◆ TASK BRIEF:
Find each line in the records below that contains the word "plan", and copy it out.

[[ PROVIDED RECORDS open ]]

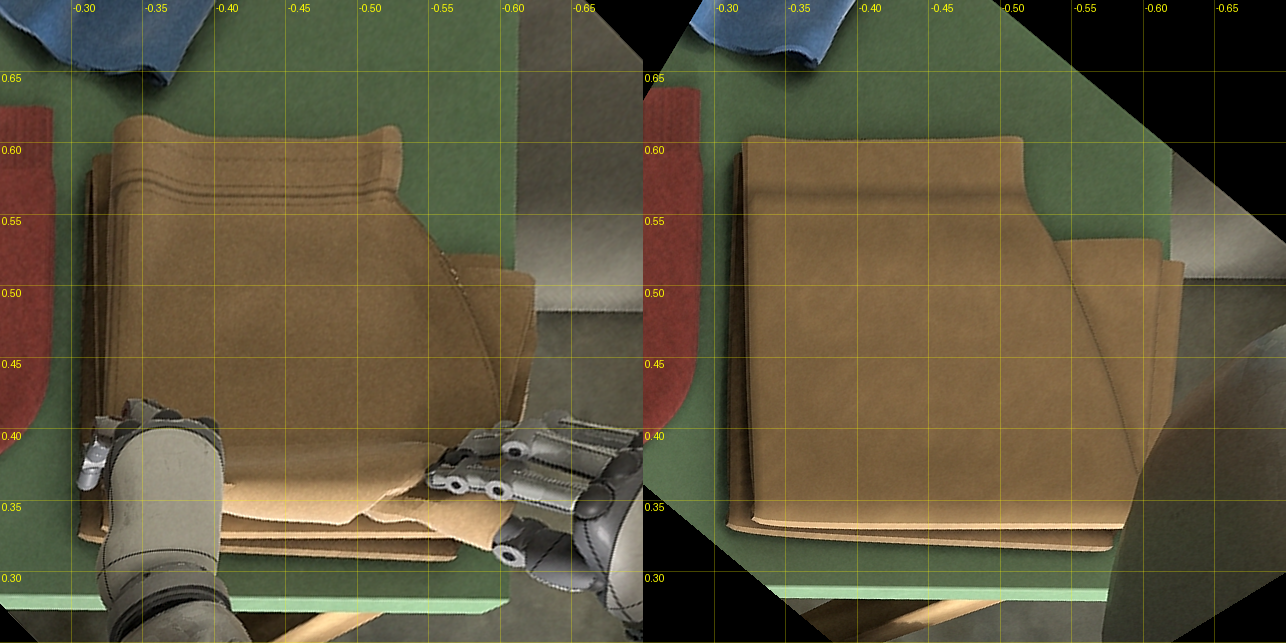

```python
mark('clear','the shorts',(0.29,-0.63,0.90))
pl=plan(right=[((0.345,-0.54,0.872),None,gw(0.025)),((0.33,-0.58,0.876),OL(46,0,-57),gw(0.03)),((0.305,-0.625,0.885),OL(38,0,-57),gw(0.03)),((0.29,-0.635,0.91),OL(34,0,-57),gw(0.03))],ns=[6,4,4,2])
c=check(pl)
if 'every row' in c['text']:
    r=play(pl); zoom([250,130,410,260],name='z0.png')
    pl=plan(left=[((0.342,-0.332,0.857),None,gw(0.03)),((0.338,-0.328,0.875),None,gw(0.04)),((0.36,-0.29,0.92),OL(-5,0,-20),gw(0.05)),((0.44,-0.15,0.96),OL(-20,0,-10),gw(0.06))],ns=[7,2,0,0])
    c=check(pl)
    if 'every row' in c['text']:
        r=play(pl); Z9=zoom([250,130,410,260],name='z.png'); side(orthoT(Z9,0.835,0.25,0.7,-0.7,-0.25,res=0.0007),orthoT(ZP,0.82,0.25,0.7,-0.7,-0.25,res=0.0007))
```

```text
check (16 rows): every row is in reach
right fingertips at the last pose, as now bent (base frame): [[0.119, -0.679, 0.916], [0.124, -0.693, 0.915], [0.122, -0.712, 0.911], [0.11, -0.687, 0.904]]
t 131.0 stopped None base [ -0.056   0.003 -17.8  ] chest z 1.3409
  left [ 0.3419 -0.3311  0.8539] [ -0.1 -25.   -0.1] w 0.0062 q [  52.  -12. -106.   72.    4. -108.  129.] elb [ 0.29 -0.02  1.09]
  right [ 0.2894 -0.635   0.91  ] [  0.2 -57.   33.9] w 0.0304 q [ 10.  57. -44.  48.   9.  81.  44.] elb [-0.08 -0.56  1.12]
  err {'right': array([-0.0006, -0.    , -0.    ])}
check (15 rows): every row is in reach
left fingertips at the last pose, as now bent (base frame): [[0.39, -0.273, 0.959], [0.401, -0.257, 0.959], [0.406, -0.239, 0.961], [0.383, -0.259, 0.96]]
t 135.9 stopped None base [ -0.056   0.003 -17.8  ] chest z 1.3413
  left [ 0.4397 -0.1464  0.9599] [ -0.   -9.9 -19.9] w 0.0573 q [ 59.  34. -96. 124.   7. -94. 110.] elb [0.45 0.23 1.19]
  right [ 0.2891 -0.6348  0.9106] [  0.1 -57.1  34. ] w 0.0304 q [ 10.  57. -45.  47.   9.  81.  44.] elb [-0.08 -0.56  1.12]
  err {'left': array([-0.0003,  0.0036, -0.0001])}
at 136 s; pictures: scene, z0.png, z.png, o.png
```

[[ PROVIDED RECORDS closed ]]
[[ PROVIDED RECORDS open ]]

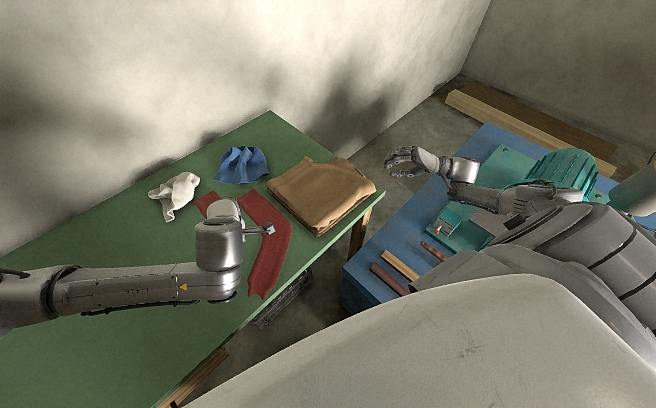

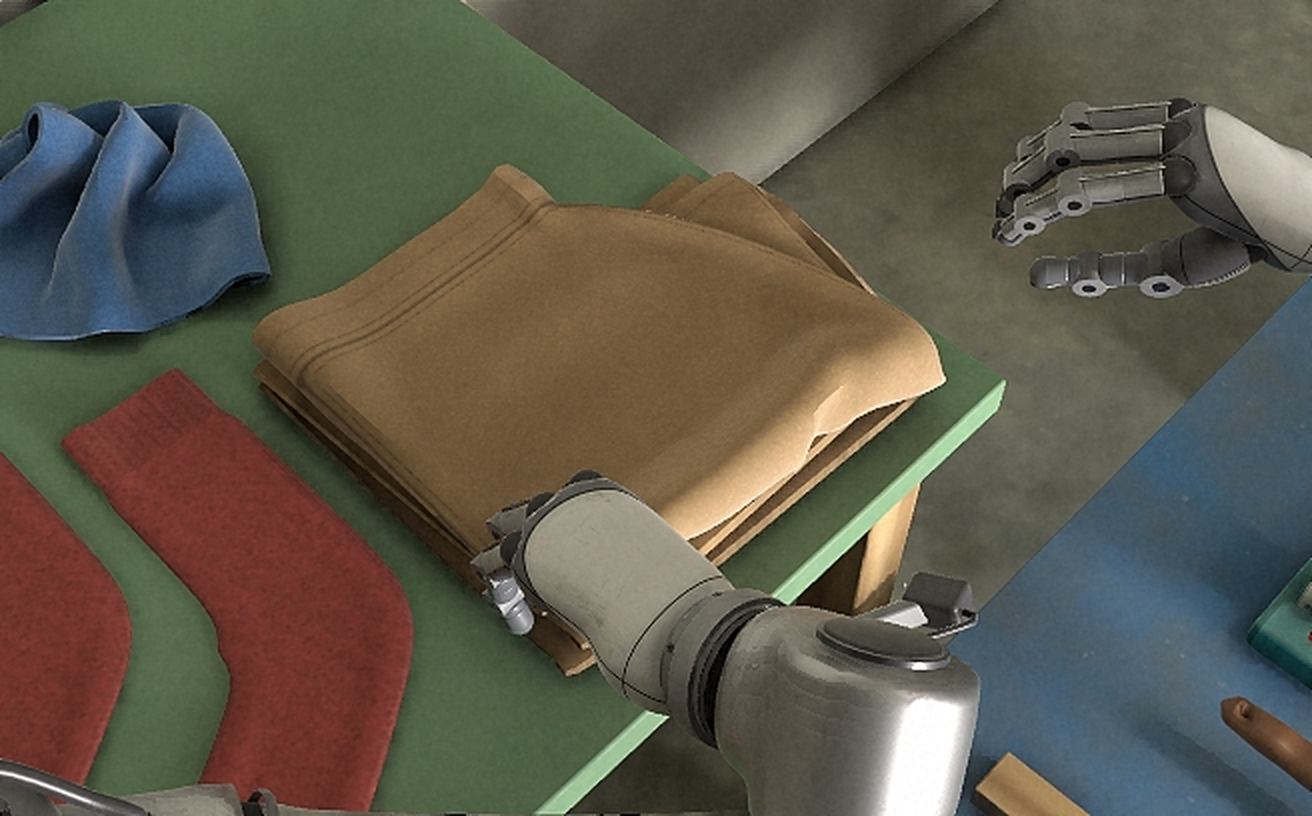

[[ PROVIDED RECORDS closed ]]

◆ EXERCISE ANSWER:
pl=plan(right=[((0.345,-0.54,0.872),None,gw(0.025)),((0.33,-0.58,0.876),OL(46,0,-57),gw(0.03)),((0.305,-0.625,0.885),OL(38,0,-57),gw(0.03)),((0.29,-0.635,0.91),OL(34,0,-57),gw(0.03))],ns=[6,4,4,2])
    pl=plan(left=[((0.342,-0.332,0.857),None,gw(0.03)),((0.338,-0.328,0.875),None,gw(0.04)),((0.36,-0.29,0.92),OL(-5,0,-20),gw(0.05)),((0.44,-0.15,0.96),OL(-20,0,-10),gw(0.06))],ns=[7,2,0,0])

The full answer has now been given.